"The idea of "shaming" people producing "bad recordings" is a bit fraught."
ASR does it regularly for below par equipment from Amir's comments to the ribald remarks in the later comments from the forum contributors. I can't see why recording engineers should be exempt.
It's because they are two different things: "art" and the reproduction of the art.
IF you take the stance of Amir and many ASR members that you simply want to reproduce that artistic signal with as much fidelity as possible (and with as little distortion) then it makes sense you can point out which gear strays more or less from that goal.
But that's not the same as demanding the artist themselves conform to some goal YOU have. How would that even work?
"You can only produce sound with perfectly flat frequency response and use no form of distortion, and it must have THIS bandwidth?"
I certainly get the appreciation of, generically speaking, "good sounding recordings" (which we can generally take as sounding rich, clear, dynamic, etc). But as I say, it is indeed fraught to start demanding recordings conform in this way, for the reasons given.
I think a distinction needs to be drawn between performance quality and recording quality.

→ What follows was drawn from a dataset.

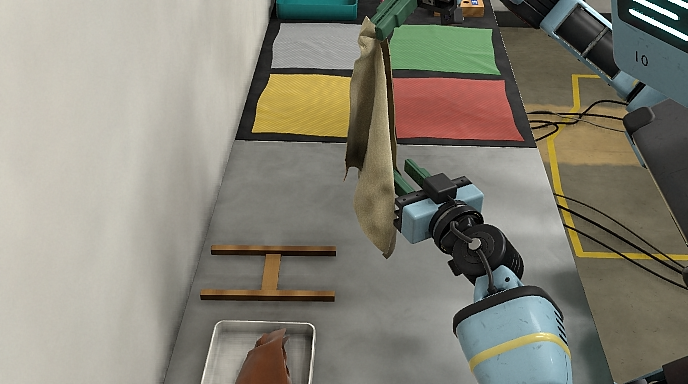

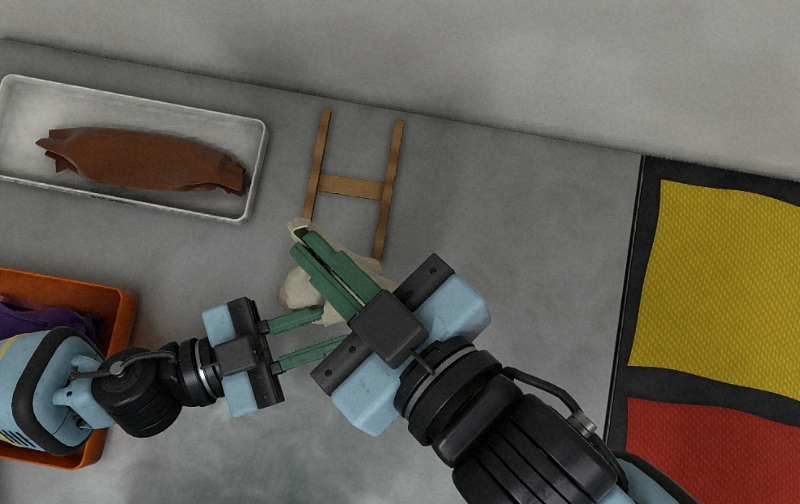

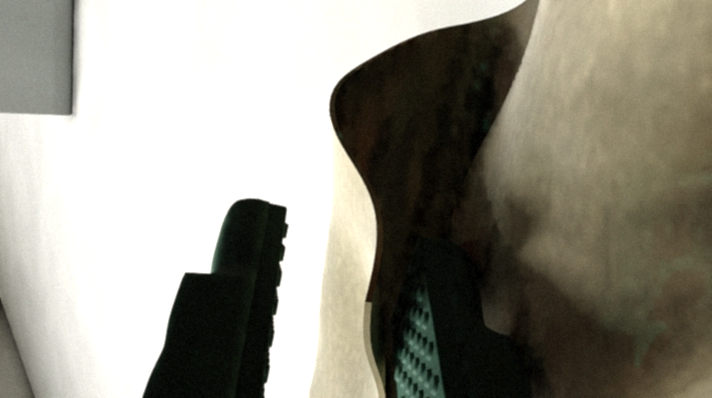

"One track will have giant in your face bass and drums, the next it sounds like they have been recorded in the back corner of a large hall, or stuffed in a close to one side of the mix, with other instruments leaping out all over the place. The sound can be thin, thick, forward, distant, and everything in between. And I love all of it...including those artistic choices and sonic idiosyncrasies."
I think in most of the above these are engineering choices rather than artistic choices.
Those choices are part of the artistic process. Everything is done so as to achieve, as best as possible, the desired sonic goal.